USG explores ways to encourage voting at session

Don’t vote and no one will listen. Vote and your voice will be heard. These were the slogans on a button worn by Nicole Messmore, an Undergraduate Student Government Senator and co-organizer of yesterday’s University Experience/What do you care about? Week brown bag lunch.

Messmore, USG Senator Maria Khoury and Bowling Green Experience representative Janna Carpenter organized the event. Representatives of USG, the College Democrats, the College Republicans and the Bowling Green Experience discussed ideas and the best ways to get students involved in politics.

“It was really neat to have the brainstorming of a lot of different ideas, Messmore said. “Even though the turnout was small, we had good conversation.”

Al Baldwin, the Democratic Chair of the Board of Elections, also attended the event.

He told the students that only about 100 people on campus voted in the last election in this district.

“Of the nearly 15,000 students on campus, that statistic is really surprising and really sad,” Carpenter said.

Participants also learned about provisional voting and its effect on political activity.

For example, if a student on campus who is registered in their home district forgot to request an absentee ballot, he or she can still vote because provisional voting allows a student to change voting districts on the day of the election.

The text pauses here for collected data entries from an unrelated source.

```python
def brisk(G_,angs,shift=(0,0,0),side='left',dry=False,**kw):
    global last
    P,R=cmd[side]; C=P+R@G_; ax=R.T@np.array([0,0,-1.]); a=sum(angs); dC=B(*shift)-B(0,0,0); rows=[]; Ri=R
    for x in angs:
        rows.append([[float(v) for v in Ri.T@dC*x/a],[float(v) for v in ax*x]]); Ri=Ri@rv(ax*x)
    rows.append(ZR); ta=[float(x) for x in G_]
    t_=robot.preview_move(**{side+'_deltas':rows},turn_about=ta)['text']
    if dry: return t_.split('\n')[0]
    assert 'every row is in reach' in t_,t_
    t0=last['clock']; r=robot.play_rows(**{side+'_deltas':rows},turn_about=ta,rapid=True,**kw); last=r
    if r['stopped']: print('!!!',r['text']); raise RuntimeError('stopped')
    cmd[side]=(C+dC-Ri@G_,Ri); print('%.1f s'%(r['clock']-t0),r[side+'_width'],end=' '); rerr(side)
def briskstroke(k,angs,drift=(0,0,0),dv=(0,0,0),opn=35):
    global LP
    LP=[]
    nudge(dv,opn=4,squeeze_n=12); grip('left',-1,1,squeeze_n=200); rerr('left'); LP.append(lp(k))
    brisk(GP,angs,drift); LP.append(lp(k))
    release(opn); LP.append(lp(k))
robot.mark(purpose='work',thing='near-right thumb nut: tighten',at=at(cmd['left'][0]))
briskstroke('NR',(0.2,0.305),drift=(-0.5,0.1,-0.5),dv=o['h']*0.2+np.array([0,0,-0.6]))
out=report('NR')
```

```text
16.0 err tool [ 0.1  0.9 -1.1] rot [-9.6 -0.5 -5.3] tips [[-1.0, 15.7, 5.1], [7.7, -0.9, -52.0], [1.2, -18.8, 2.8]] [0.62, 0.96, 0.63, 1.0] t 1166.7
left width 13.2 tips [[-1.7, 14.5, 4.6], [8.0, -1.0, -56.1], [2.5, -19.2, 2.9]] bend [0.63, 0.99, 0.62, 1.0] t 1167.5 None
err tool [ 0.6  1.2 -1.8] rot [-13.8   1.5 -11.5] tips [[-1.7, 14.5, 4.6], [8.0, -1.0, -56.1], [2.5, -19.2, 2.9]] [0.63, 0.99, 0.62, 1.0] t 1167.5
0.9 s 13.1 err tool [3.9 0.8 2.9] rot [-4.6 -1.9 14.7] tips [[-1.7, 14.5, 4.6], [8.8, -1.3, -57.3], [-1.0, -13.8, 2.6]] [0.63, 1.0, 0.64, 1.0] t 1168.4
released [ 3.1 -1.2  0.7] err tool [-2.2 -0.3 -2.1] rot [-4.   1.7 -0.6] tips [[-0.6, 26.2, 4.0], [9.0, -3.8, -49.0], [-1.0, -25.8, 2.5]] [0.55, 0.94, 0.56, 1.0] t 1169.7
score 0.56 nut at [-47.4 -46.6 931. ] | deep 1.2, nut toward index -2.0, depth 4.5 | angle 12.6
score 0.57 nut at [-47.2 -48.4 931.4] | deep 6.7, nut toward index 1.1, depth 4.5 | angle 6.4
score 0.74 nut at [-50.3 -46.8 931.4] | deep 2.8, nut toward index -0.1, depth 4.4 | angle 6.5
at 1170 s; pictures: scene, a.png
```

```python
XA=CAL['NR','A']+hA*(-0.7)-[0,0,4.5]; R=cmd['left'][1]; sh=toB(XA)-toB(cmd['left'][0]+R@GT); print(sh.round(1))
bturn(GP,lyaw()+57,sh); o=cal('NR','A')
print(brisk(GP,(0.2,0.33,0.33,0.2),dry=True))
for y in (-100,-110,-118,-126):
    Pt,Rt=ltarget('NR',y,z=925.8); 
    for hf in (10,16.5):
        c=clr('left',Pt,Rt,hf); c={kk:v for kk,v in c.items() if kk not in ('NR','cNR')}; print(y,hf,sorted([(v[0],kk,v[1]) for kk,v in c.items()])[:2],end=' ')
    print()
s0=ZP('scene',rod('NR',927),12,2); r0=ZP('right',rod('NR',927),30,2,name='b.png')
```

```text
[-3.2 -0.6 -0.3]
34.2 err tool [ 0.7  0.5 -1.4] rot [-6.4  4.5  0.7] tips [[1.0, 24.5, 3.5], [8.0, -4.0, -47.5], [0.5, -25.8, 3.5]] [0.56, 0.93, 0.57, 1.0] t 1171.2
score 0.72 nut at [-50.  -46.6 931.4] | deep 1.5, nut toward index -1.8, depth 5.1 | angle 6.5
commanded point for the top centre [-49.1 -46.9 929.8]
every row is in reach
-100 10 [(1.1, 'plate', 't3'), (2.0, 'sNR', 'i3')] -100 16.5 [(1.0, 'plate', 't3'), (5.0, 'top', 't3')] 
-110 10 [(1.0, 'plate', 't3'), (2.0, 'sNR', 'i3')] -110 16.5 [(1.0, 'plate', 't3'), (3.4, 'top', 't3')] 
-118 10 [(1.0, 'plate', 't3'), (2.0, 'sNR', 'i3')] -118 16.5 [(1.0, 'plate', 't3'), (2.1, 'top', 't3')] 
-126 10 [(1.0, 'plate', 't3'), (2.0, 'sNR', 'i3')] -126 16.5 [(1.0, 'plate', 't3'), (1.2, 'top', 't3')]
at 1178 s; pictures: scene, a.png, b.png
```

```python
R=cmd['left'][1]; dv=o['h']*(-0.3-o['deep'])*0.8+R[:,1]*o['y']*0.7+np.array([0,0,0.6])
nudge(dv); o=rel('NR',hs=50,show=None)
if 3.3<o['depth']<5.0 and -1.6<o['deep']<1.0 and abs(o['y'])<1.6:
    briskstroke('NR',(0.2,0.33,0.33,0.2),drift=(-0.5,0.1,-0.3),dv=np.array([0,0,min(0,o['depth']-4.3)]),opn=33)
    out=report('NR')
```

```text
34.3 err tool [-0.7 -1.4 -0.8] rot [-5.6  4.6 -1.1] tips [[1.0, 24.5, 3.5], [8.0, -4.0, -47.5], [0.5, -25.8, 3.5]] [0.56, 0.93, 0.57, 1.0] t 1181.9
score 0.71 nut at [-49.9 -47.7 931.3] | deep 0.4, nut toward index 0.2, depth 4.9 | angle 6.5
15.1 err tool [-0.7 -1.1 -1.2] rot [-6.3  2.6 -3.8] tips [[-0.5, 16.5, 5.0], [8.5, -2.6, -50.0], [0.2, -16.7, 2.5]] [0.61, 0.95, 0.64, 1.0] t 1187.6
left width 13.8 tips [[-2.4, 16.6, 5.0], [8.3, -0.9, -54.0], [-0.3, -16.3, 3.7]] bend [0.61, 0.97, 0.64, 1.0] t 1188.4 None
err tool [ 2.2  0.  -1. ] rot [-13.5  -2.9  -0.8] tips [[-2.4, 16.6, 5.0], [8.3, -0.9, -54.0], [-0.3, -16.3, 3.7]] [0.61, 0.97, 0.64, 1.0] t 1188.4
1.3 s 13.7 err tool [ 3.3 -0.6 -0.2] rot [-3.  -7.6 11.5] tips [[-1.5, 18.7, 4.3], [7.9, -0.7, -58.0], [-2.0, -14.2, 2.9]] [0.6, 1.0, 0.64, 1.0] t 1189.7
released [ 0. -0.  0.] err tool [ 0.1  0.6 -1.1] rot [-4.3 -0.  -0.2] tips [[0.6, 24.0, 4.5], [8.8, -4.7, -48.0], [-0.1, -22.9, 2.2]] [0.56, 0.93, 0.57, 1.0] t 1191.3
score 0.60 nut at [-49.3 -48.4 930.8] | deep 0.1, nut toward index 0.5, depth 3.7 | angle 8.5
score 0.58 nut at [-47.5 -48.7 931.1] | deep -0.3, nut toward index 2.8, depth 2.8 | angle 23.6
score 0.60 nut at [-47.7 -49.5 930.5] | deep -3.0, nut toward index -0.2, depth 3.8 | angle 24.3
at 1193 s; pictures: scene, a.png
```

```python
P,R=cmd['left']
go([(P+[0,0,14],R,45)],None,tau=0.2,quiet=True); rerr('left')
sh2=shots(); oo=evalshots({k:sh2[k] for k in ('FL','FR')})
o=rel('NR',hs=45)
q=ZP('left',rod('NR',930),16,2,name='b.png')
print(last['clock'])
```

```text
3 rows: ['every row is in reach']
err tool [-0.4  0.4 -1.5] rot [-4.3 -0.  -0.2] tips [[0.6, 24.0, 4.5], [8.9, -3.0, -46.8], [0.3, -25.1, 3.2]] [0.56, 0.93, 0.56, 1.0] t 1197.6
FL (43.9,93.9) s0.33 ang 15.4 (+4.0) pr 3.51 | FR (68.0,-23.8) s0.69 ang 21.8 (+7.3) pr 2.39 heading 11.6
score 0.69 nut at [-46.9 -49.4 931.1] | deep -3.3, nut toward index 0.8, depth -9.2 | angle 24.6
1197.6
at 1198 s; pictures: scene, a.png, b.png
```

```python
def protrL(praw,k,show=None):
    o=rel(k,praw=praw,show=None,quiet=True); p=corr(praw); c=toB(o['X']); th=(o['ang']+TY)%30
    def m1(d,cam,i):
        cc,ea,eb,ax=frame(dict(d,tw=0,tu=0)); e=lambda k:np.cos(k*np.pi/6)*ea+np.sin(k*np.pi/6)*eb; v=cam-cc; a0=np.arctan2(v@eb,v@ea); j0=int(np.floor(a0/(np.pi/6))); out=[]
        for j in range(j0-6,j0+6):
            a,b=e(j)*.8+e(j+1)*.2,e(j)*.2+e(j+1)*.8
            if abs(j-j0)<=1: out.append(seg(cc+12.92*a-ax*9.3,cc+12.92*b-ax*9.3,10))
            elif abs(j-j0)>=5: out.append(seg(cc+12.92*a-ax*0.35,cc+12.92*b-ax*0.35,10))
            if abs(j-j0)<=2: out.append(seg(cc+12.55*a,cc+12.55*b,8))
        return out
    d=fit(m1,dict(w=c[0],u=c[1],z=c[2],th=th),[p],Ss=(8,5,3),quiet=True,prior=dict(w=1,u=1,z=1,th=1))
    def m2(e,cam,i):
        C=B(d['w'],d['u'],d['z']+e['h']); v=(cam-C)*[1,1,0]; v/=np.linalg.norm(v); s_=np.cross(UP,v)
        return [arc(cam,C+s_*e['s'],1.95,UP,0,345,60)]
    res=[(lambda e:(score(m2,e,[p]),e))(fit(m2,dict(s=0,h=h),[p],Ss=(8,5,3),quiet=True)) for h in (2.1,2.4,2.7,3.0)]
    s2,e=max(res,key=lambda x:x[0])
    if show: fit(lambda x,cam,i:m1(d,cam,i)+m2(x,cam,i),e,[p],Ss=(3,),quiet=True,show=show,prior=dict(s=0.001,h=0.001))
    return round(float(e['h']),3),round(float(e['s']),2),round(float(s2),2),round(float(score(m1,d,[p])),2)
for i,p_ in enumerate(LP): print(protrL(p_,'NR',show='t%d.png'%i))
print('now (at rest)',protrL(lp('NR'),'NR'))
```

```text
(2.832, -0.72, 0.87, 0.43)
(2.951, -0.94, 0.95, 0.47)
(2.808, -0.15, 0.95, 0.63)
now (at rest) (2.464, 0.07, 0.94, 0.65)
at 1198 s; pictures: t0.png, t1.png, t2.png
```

“You won’t be voting in your home district,” Messmore said. “But at least you will still be voting.”

Messmore said that she thinks students are not aware of these opportunities.

She said events such as the brown bag lunch increases a student’s understanding of the election process.

“When we vote, the legislators will see the numbers and they respond to numbers,” she said. “If they see us more, they will be more likely to listen. Voting or lack of voting affects all of us.”